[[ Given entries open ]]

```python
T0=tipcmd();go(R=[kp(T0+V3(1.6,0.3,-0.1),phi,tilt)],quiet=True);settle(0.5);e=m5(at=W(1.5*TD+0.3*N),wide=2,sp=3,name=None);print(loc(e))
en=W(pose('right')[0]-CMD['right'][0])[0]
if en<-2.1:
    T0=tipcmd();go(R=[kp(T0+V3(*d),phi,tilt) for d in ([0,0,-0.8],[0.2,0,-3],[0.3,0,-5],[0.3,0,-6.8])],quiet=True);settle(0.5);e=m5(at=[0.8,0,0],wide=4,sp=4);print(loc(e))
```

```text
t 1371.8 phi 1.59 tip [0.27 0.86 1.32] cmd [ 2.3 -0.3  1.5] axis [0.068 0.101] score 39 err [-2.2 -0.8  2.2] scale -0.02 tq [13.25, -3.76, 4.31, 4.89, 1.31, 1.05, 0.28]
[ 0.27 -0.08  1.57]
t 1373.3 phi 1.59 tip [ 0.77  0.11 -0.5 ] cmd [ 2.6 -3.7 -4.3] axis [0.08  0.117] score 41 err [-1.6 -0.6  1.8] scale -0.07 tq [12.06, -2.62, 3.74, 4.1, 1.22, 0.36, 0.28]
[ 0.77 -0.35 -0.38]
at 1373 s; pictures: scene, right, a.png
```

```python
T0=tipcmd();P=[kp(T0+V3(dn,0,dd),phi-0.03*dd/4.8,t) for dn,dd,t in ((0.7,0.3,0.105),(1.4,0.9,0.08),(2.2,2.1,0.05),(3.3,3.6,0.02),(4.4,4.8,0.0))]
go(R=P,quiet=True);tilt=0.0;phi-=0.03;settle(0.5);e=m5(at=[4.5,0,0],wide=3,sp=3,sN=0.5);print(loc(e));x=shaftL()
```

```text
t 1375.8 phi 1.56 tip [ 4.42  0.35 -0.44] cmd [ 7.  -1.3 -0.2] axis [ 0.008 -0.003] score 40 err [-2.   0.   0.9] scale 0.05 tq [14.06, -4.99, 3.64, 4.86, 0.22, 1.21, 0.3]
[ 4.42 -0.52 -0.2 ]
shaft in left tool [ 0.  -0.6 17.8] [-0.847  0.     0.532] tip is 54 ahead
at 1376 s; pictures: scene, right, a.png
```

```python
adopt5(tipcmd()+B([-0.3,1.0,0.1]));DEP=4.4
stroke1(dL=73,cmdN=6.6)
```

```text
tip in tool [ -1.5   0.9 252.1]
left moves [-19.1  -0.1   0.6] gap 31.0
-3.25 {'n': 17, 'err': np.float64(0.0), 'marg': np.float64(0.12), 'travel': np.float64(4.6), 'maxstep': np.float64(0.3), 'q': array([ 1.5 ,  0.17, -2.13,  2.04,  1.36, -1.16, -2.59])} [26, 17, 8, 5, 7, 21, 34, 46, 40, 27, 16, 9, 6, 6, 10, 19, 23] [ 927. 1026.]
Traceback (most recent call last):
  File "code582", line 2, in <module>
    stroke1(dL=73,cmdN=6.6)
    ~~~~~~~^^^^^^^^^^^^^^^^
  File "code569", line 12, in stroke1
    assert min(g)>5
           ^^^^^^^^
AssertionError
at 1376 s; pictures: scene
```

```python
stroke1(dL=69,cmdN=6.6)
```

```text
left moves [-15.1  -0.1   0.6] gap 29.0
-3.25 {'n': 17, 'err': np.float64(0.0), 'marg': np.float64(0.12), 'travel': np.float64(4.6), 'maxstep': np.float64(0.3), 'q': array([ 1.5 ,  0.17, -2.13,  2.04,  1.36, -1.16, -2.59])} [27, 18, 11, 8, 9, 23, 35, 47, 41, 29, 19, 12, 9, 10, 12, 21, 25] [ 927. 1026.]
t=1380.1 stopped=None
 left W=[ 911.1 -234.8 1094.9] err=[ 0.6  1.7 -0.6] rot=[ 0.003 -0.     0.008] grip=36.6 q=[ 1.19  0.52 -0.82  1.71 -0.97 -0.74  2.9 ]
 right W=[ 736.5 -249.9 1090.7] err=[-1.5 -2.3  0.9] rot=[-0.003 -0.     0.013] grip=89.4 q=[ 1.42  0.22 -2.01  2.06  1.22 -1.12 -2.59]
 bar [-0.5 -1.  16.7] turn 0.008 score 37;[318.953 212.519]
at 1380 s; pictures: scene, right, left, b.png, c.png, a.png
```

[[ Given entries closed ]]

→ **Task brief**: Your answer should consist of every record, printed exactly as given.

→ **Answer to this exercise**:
```python
T0=tipcmd();go(R=[kp(T0+V3(1.6,0.3,-0.1),phi,tilt)],quiet=True);settle(0.5);e=m5(at=W(1.5*TD+0.3*N),wide=2,sp=3,name=None);print(loc(e))
en=W(pose('right')[0]-CMD['right'][0])[0]
if en<-2.1:
    T0=tipcmd();go(R=[kp(T0+V3(*d),phi,tilt) for d in ([0,0,-0.8],[0.2,0,-3],[0.3,0,-5],[0.3,0,-6.8])],quiet=True);settle(0.5);e=m5(at=[0.8,0,0],wide=4,sp=4);print(loc(e))
```

```text
t 1371.8 phi 1.59 tip [0.27 0.86 1.32] cmd [ 2.3 -0.3  1.5] axis [0.068 0.101] score 39 err [-2.2 -0.8  2.2] scale -0.02 tq [13.25, -3.76, 4.31, 4.89, 1.31, 1.05, 0.28]
[ 0.27 -0.08  1.57]
t 1373.3 phi 1.59 tip [ 0.77  0.11 -0.5 ] cmd [ 2.6 -3.7 -4.3] axis [0.08  0.117] score 41 err [-1.6 -0.6  1.8] scale -0.07 tq [12.06, -2.62, 3.74, 4.1, 1.22, 0.36, 0.28]
[ 0.77 -0.35 -0.38]
at 1373 s; pictures: scene, right, a.png
```

```python
T0=tipcmd();P=[kp(T0+V3(dn,0,dd),phi-0.03*dd/4.8,t) for dn,dd,t in ((0.7,0.3,0.105),(1.4,0.9,0.08),(2.2,2.1,0.05),(3.3,3.6,0.02),(4.4,4.8,0.0))]
go(R=P,quiet=True);tilt=0.0;phi-=0.03;settle(0.5);e=m5(at=[4.5,0,0],wide=3,sp=3,sN=0.5);print(loc(e));x=shaftL()
```

```text
t 1375.8 phi 1.56 tip [ 4.42  0.35 -0.44] cmd [ 7.  -1.3 -0.2] axis [ 0.008 -0.003] score 40 err [-2.   0.   0.9] scale 0.05 tq [14.06, -4.99, 3.64, 4.86, 0.22, 1.21, 0.3]
[ 4.42 -0.52 -0.2 ]
shaft in left tool [ 0.  -0.6 17.8] [-0.847  0.     0.532] tip is 54 ahead
at 1376 s; pictures: scene, right, a.png
```

```python
adopt5(tipcmd()+B([-0.3,1.0,0.1]));DEP=4.4
stroke1(dL=73,cmdN=6.6)
```

```text
tip in tool [ -1.5   0.9 252.1]
left moves [-19.1  -0.1   0.6] gap 31.0
-3.25 {'n': 17, 'err': np.float64(0.0), 'marg': np.float64(0.12), 'travel': np.float64(4.6), 'maxstep': np.float64(0.3), 'q': array([ 1.5 ,  0.17, -2.13,  2.04,  1.36, -1.16, -2.59])} [26, 17, 8, 5, 7, 21, 34, 46, 40, 27, 16, 9, 6, 6, 10, 19, 23] [ 927. 1026.]
Traceback (most recent call last):
  File "code582", line 2, in <module>
    stroke1(dL=73,cmdN=6.6)
    ~~~~~~~^^^^^^^^^^^^^^^^
  File "code569", line 12, in stroke1
    assert min(g)>5
           ^^^^^^^^
AssertionError
at 1376 s; pictures: scene
```

```python
stroke1(dL=69,cmdN=6.6)
```

```text
left moves [-15.1  -0.1   0.6] gap 29.0
-3.25 {'n': 17, 'err': np.float64(0.0), 'marg': np.float64(0.12), 'travel': np.float64(4.6), 'maxstep': np.float64(0.3), 'q': array([ 1.5 ,  0.17, -2.13,  2.04,  1.36, -1.16, -2.59])} [27, 18, 11, 8, 9, 23, 35, 47, 41, 29, 19, 12, 9, 10, 12, 21, 25] [ 927. 1026.]
t=1380.1 stopped=None
 left W=[ 911.1 -234.8 1094.9] err=[ 0.6  1.7 -0.6] rot=[ 0.003 -0.     0.008] grip=36.6 q=[ 1.19  0.52 -0.82  1.71 -0.97 -0.74  2.9 ]
 right W=[ 736.5 -249.9 1090.7] err=[-1.5 -2.3  0.9] rot=[-0.003 -0.     0.013] grip=89.4 q=[ 1.42  0.22 -2.01  2.06  1.22 -1.12 -2.59]
 bar [-0.5 -1.  16.7] turn 0.008 score 37;[318.953 212.519]
at 1380 s; pictures: scene, right, left, b.png, c.png, a.png
```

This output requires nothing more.